Cidade mas não Tanto
Alvitrou que a Cidade de Pedra deveria ser uma espécie de Atlântida perdida, com muralhas fortificadas, praças, ruas, ruínas de estátuas, de templos, teatros e palácios, lares e até túmulos.
Daí para cá, pouco terá mudado. Com a “cidade” diante e bastante tempo para a contemplar, chegámos à conclusão que a imaginação do naturalista tinha pouco de natural.
Suplantava em larga escala a de Cris e dos colegas que, de tempos a tempos, nos chamavam atenção para determinadas formas familiares: o orangotango, a bruxinha, entre tantos outros.
De início, a excentricidade da língua portuguesa de Cris divertia-nos. Fazia-nos lembrar as falas de Urtigão, o famoso personagem campestre dos livrinhos Disney brasileiros.
À imagem de muitos dos goianos sem estudos aturados, Cris trocava os eles (Ls) pelos erres. Mas não só. Ao mesmo tempo, atropelava a concordância de número a torto a direito.
De acordo, para proferir “as bicicletas”, dizia “as bicicreta”.
Os Joalheiros Prodigiosos de Pirenópolis
Podiam faltar a Cristiano Costa melhores oportunidades, mas nunca a determinação.
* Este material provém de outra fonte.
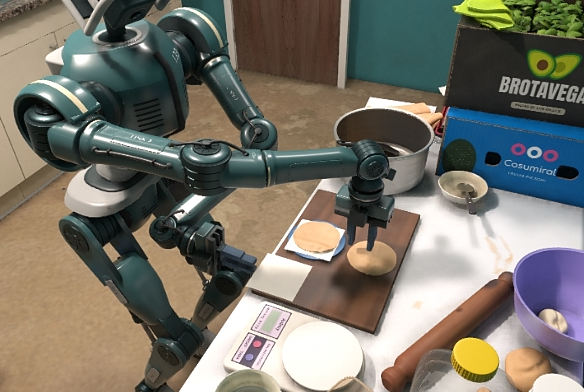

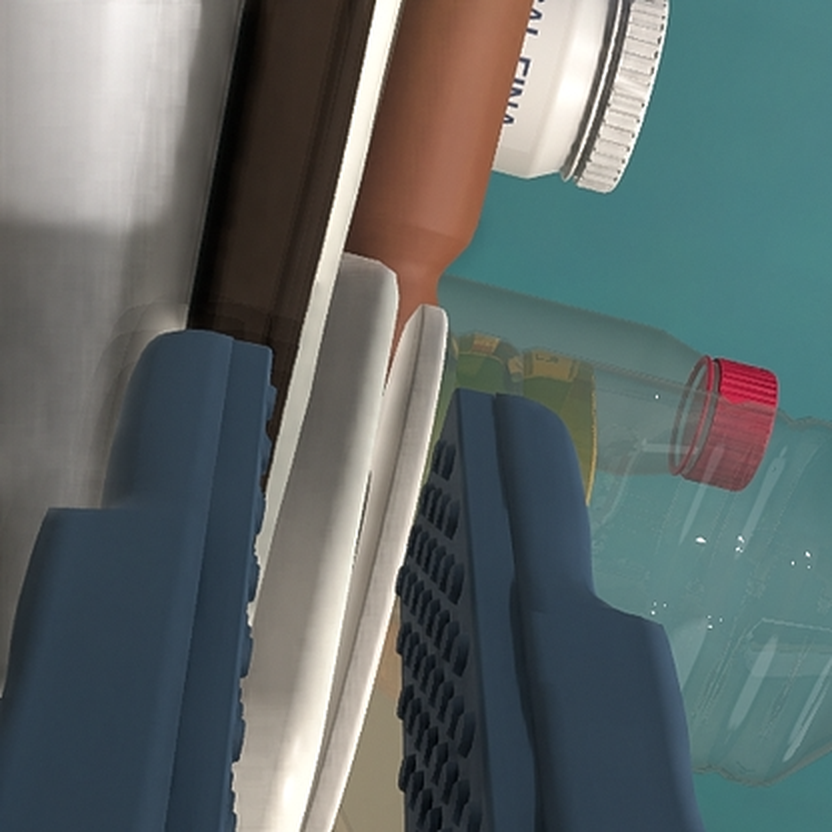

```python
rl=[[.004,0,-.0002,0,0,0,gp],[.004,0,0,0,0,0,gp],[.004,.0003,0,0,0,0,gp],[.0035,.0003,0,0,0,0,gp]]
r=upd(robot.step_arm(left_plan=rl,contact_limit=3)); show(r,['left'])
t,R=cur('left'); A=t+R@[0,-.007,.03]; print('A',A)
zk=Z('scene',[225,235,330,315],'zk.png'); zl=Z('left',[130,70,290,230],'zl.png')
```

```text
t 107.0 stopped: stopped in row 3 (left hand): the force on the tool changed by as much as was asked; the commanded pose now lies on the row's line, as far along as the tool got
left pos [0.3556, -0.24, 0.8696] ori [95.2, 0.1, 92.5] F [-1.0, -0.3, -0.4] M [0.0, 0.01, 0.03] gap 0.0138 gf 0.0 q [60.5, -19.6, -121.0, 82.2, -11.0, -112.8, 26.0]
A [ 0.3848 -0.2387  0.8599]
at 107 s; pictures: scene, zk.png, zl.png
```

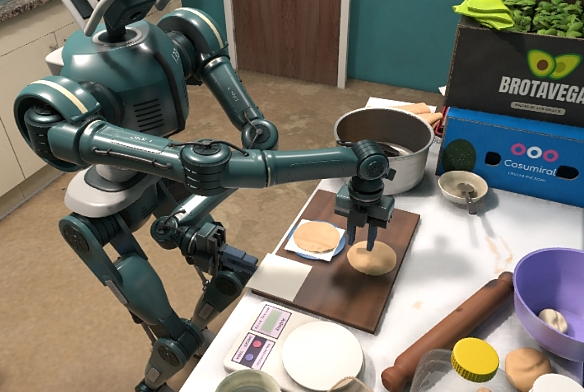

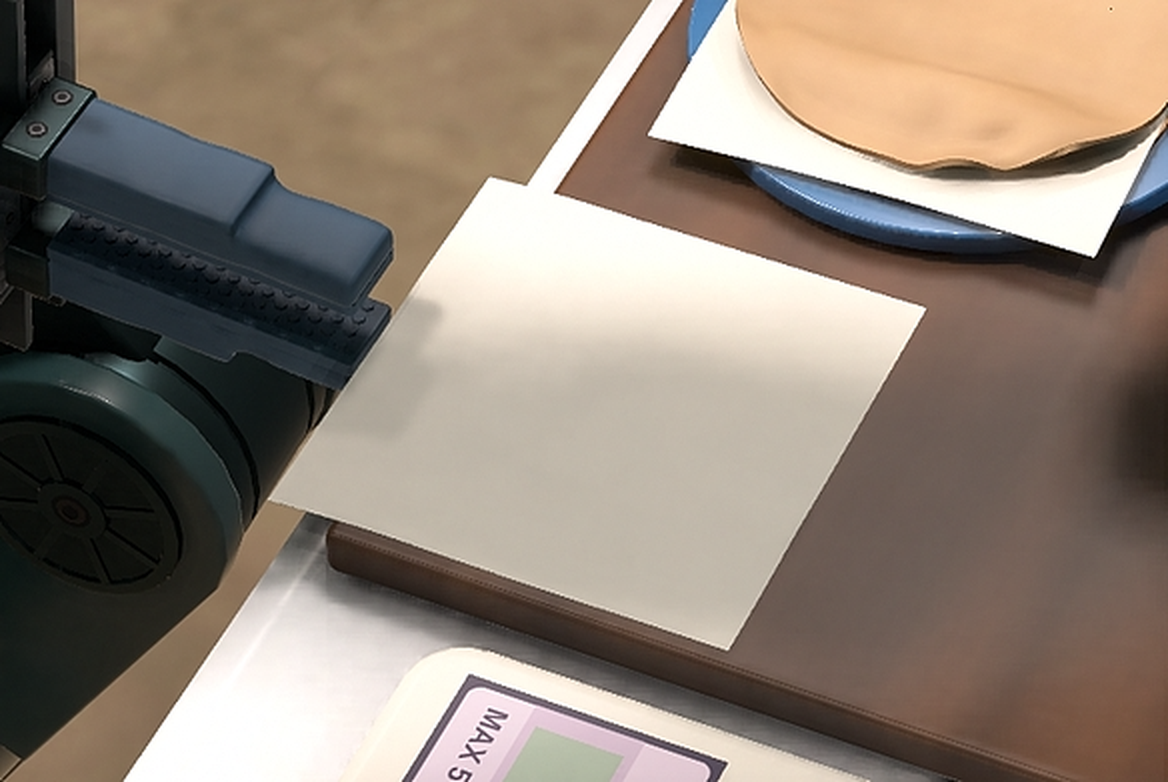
Além de guiar forasteiros, Cris criava joias num mini-estúdio artesanal que tinha há muito montado na casa em que co-habitava com a família.
Chegou a mostrar-nos como, com muita paciência e minúcia, combinava ametistas, topázios, turmalinas, esmeraldas, águas-marinhas – com sementes, metais e outros materiais.
Não era o único a fazê-lo, em Pirenópolis. À falta de outros empregos, muitos Pirenopolinos tornaram-se joalheiros e desenham as suas próprias obras de arte.
Os melhores, acabam por fornecer as lojas locais, as de outros pontos do Brasil e até mesmo do estrangeiro. Piri conta com em redor de cem ateliês.
Emprega cerca de 300 artesãos, alguns com estilos próprios prodigiosos.
Um período em que o negócio quase sempre prospera são os derradeiros dias da Festa do Divino Espírito Santo, quando as Cavalhadas da cidade têm lugar no Cavalhódromo local:
cavaleiros cristãos contra Mouros, pouco importa se estamos no coração da América do Sul.
Na manhã seguinte, como acontece ano após ano, os infiéis saíram derrotados.
Os Cavaleiros entraram em modo de repouso.
Piri voltou a viver na paz absoluta do Divino Espírito Santo.